Cambridge has used a similar system for its municipal elections for decades, and the system survived a 1941 legal challenge, Falchuk said. However, Massachusetts would become only the second state after Maine to implement ranked-choice voting at such a large scale if voters opted to do so.

Falchuk was the United Independent candidate for governor in 2014, when he and running mate Angus Jennings won 3.3 percent of all votes cast. Republican Gov. Charlie Baker and Lt. Gov. Karyn Polito topped Democratic nominees Martha Coakley and Steve Kerrigan in that election by a margin of 1.9 percentage points.

Goodman represented former Republican Congressman Bruce Poliquin of Maine, who lost re-election in 2018 to Democrat Jared Golden in the state's first ranked-choice election, in an unsuccessful lawsuit challenging the system. Poliquin earned more first-place votes, but did not reach a majority threshold, and Golden was declared the winner once second choices were counted.

Ranked-choice supporters argue that giving voters more choices better engages them in the process and ensures whoever wins has a broader base of support, particularly in crowded elections.

Falchuk pointed to this year's Democratic primary for the Fourth Congressional District, where Jake Auchincloss narrowly won a nine-way race with about 22.4 percent of the vote.

"Seventy-eight percent of voters voted for someone else other than the person who won," Falchuk said. "Over 40 percent of races in Massachusetts with three or more candidates have this exact thing happening. Democracy is supposed to mean majority rules. Twenty-two percent doesn't even come close."

Goodman contended the system does not produce as much majoritarian support as the Yes on 2 campaign suggests.

If voters back an unsuccessful candidate and do not rank the others, their ballots are effectively removed from the pool, so winners emerge based on a smaller denominator of total votes cast. In San Francisco, he said, local officeholders have won elections with a majority of reapportioned votes that only add up to about 45 percent of the total ballots cast.

"Ballots are dropping out of the electorate for those people that did not rank enough candidates going down the line," Goodman said. "As a result of that, when we claim we have the final two candidates and a majority winner, we have a plurality winner of the total electorate that turned out to vote on Election Day. What we have done is we've preferred one plurality -- that is the initial vote count -- versus the final vote count."

Falchuk argued that the different voting model would encourage candidates to reach more voters. Under the current model, he said, a candidate would almost never knock on the door of a voter who has an opponent's sign on their property, but with ranked-choice, office-seekers can pitch themselves as a viable second or third option.

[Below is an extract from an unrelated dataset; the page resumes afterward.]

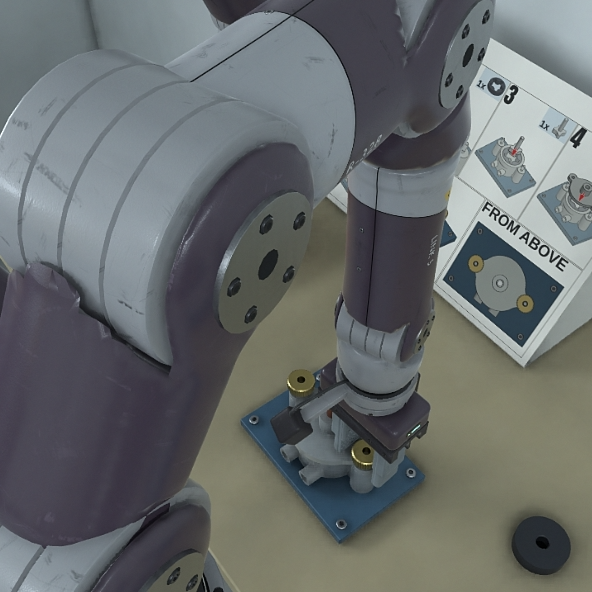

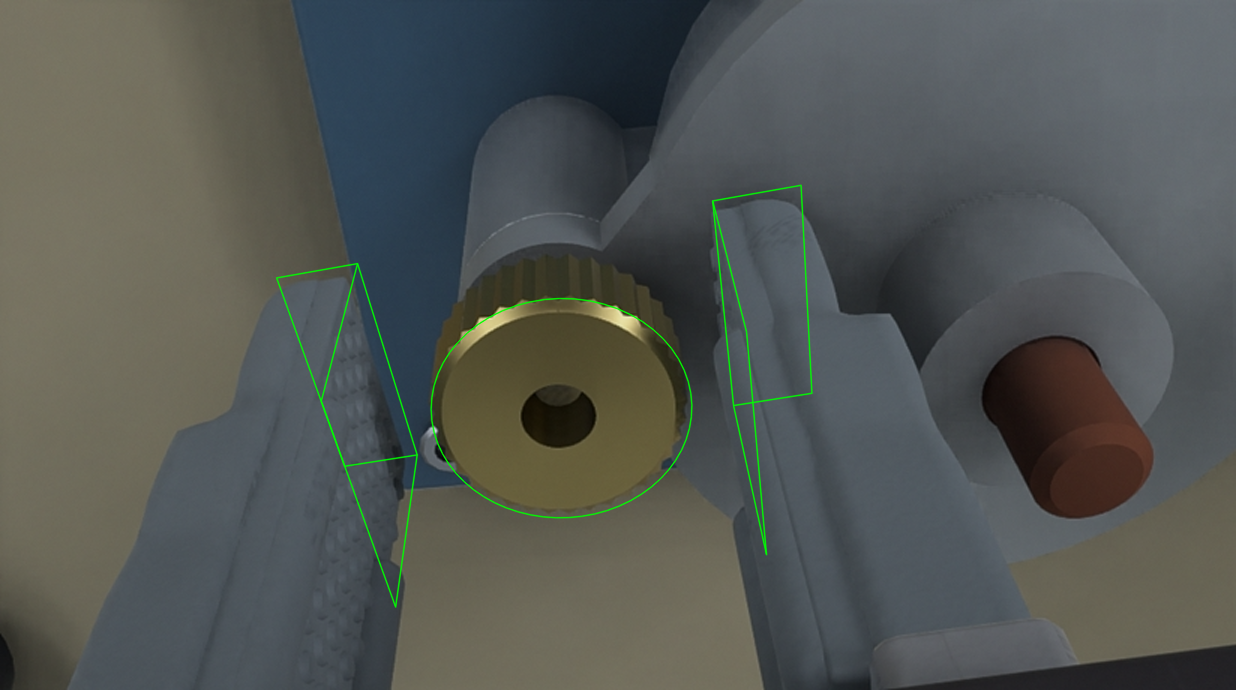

In response, Goodman said that dynamic could also push candidates away from the center and toward the fringes of the race as they compete for lower-preference support.

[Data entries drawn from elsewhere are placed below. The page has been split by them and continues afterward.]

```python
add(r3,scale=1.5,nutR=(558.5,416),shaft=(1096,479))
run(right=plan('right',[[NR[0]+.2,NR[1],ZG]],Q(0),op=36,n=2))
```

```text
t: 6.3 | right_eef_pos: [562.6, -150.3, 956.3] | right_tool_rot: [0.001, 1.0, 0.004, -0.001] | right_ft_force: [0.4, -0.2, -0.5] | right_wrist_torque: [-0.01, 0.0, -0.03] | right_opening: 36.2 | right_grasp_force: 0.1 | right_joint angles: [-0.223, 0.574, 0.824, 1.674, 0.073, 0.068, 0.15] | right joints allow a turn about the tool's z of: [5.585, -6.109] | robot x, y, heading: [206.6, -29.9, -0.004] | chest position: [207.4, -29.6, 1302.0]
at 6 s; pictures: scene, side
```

"You can see the pro-Second Amendment gun rights independent candidate in the race trying to pull one candidate in that direction," he said. "You can see the pro-marijuana candidate trying to pull votes in that direction. Evan said this was a benefit of the system. It may be, but you need to decide in Massachusetts if that's what you'd like to elevate."

Falchuk and Goodman offered opposing takes on how ranked-choice voting affects so-called "spoilers," with the former suggesting that it prevents a third-party candidate from tipping a race and the latter saying the competition for secondary votes could have the same outcome.

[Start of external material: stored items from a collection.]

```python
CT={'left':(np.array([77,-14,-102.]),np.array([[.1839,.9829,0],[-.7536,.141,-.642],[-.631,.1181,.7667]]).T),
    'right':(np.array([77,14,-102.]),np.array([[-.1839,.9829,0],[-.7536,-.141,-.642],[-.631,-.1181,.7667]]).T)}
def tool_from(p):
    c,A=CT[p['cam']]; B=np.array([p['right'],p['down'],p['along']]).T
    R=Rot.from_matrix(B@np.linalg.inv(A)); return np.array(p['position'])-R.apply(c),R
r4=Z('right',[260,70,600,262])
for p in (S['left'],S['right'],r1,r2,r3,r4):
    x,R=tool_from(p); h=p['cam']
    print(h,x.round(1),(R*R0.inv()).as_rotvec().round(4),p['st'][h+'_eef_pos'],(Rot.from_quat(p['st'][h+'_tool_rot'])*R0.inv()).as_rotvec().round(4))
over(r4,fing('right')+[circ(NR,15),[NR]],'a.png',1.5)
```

Thursday's debate was one of the first public showings for opponents of ranked-choice voting. A formal campaign that will argue for no on Question 2 filed paperwork with the state Office of Campaign and Political Finance at the end of August, but organizers say they are still in the process of launching the effort.

Among their backers is Anthony Amore, who was the Republican nominee for secretary of state in 2018 and told the News Service he is volunteering with the opposition campaign.

On Friday, U.S. Sen. Elizabeth Warren announced her support for the ranked-choice voting ballot question, writing in a Boston Globe op-ed that the system "can make our elections more positive and require successful candidates to build broad coalitions."